Recreation Ground, Tredegar
- Location: Tredegar, Blaenau Gwent, southeast Wales
- Coordinates: 51°45′58.3″N 3°14′42.4″W﻿ / ﻿51.766194°N 3.245111°W
- Opened: 1931
- Closed: 1939

= Recreation Ground, Tredegar =

Cricket ground in Tredegar

The Recreation Ground, Tredegar is a cricket ground and former greyhound racing and speedway stadium in Tredegar, Blaenau Gwent, south-east Wales.

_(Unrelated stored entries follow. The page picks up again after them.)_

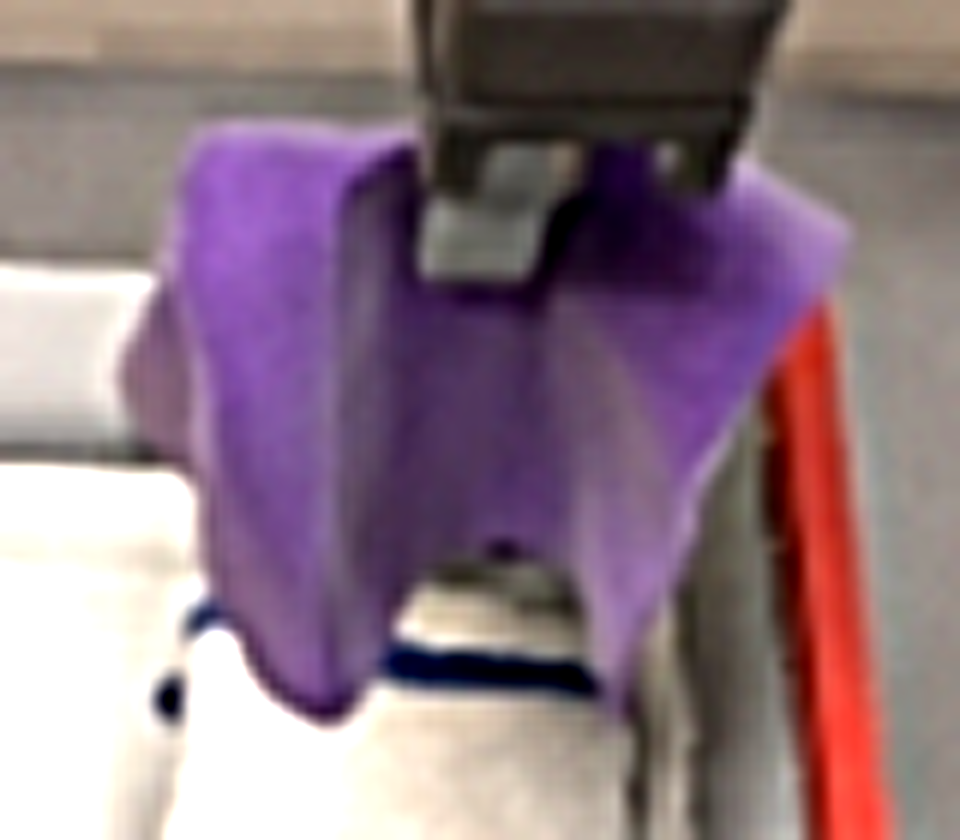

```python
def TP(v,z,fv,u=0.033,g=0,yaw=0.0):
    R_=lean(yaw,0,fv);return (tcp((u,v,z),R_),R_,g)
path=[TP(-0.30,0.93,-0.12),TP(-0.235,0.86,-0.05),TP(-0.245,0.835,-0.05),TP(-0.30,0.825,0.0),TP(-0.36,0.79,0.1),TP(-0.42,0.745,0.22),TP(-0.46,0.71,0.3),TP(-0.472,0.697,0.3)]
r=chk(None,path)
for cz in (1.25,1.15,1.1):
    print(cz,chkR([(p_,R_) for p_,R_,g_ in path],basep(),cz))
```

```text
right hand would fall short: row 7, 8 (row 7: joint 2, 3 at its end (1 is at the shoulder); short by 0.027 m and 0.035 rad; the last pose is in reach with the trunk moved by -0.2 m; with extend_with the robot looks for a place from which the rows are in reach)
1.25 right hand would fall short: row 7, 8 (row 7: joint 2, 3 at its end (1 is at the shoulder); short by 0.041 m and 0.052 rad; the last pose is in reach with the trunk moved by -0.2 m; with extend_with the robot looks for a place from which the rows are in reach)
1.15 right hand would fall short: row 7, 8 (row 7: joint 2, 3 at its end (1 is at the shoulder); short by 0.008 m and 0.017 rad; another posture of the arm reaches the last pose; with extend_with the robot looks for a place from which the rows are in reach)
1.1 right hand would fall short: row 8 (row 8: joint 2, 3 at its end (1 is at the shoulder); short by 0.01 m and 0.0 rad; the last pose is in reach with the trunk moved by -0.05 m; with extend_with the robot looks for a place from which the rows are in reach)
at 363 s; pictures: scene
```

The stadium was situated on the west side of the London and North Western Railway line and north of the Whitworth coal pits. The Recreation Ground located south of Stable Lane was a very large park area opened in 1899 as an industrial welfare ground. It was built over two old pit shafts and gifted to the public by Lord Tredegar in 1890s. The area remained as a park until a speedway track was opened by Aneurin Bevan in 1929. The speedway only lasted until 1930; it is believed it only lasted one year because of the damage being caused to the rugby pitches.

The greyhound track opened on 10 July 1931. The racing was independent (unaffiliated to a governing body) and racing ceased before World War II. The land was transferred to Tredegar Urban District Council and remains a recreation and cricket ground today.